The integration and collaboration of computer science, health sciences, and statistics have been developed and implemented extensively. Given this trend, understanding of the importance and necessity of statistical science is crucial for scholars in all research fields. This talk will first briefly introduce some areas of advances in statistical research. The discussion following will mainly focus on two areas on the forefront of statistical research: one, an improved piecewise exponential model for cancer survival; two, the analysis of complex computer models having qualitative and quantitative inputs.
    1. In medical research, statistical models for survival data are typically non- or semi-parametric, e.g., the Kaplan-Meier curve. A major constraint of the existing parametric models is the lack of flexibility due to distribution assumptions. A flexible and parsimonious piecewise exponential model is introduced in this talk. Such modeling provides an additional descriptive tool in understanding differences in patient response and can also serve as a validation tool for exponential failure. An application in a lung cancer study is presented.
    2. Gaussian Stochastic Process models are a popular way to model output from computer experiments. Unfortunately, the correlation functions typically used in these models assume inputs are quantitative. This talk introduces a method for handling both quantitative and qualitative inputs. The proposed method builds on an ANOVA-type decomposition of the response variable and a Bayesian hierarchical approach with an empirical prior. It improves some existing approaches when there is a common underlying shape in the response for each level of the qualitative variables. An application is demonstrated in a hip prosthetic device finite element analysis computer simulation model.

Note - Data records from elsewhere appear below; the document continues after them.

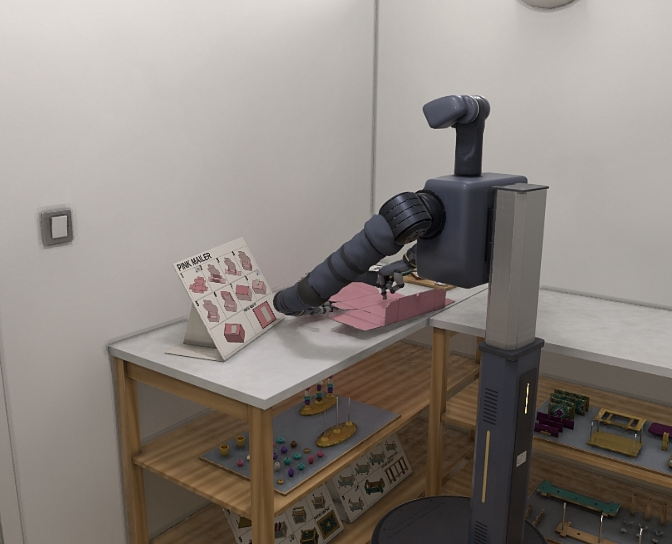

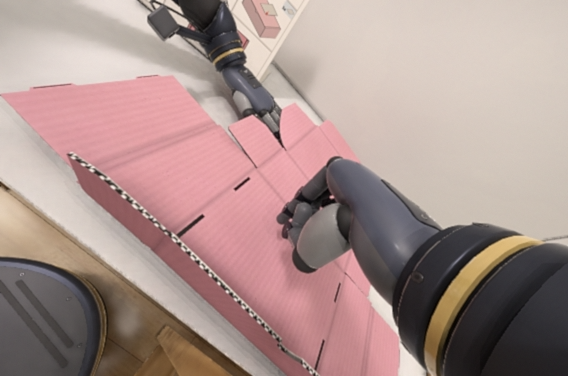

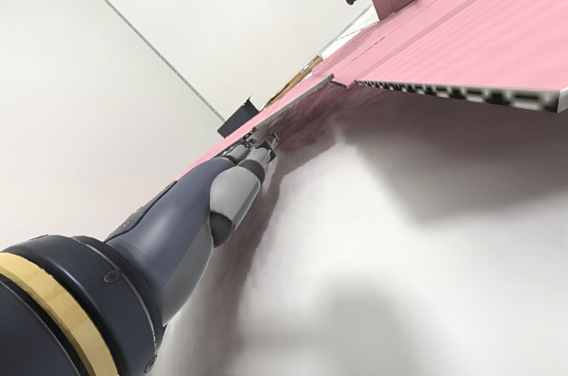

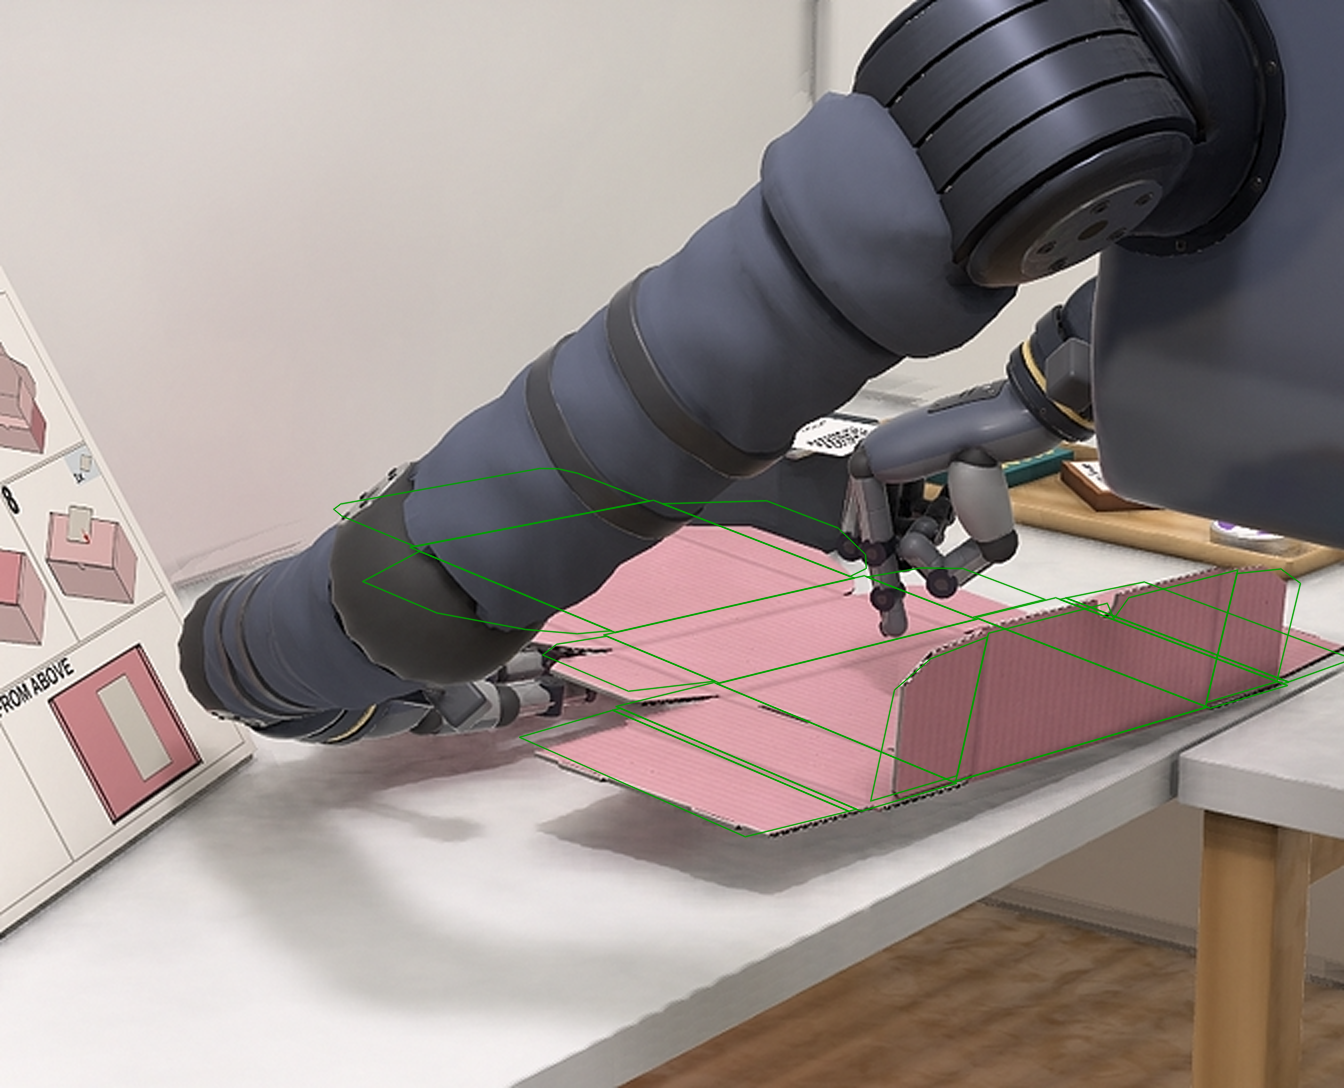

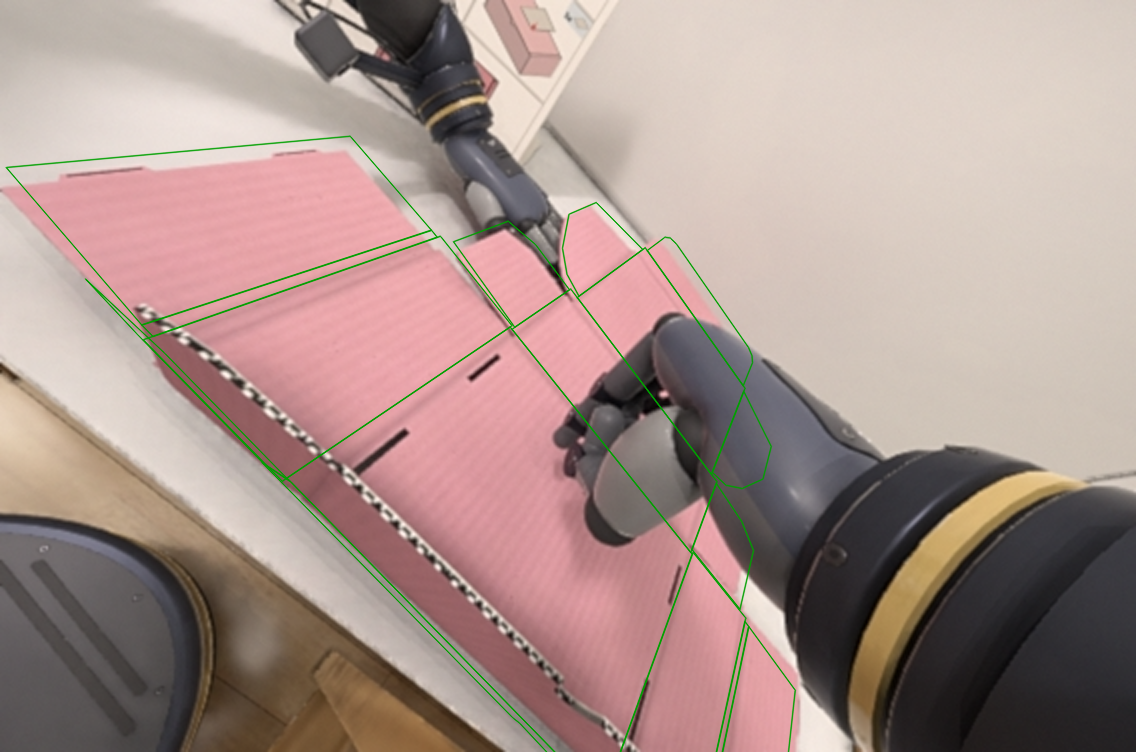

Dr. Han is a member in the Biostatistics Department at the Moffitt Cancer Center. He received his Ph.D. in Statistics from the Ohio State University in 2008. His research efforts have been in Statistics, Computer Science, and their applications to Biomedical Research and Bioinformatics. He has been working on the design and analysis of complex computer models since 2004. He developed statistical approaches for modeling the output from complex computer codes having quantitative and quantitative inputs, as well as the simultaneous calibration and tuning for computer models. These approaches were motivated by the prosthesis design at Cornell University as well as the Hospital for Special Surgery, New York, and are expected to be applied in the near future. His work at the Moffitt Cancer Center includes methodological research such as innovative modeling and comparing cancer survivals in clinical trials and national registration data base. Also, His work involves applications such as modeling Epidemiology data, and statistical learning in cancer detection, and building comparative effectiveness research infrastructure.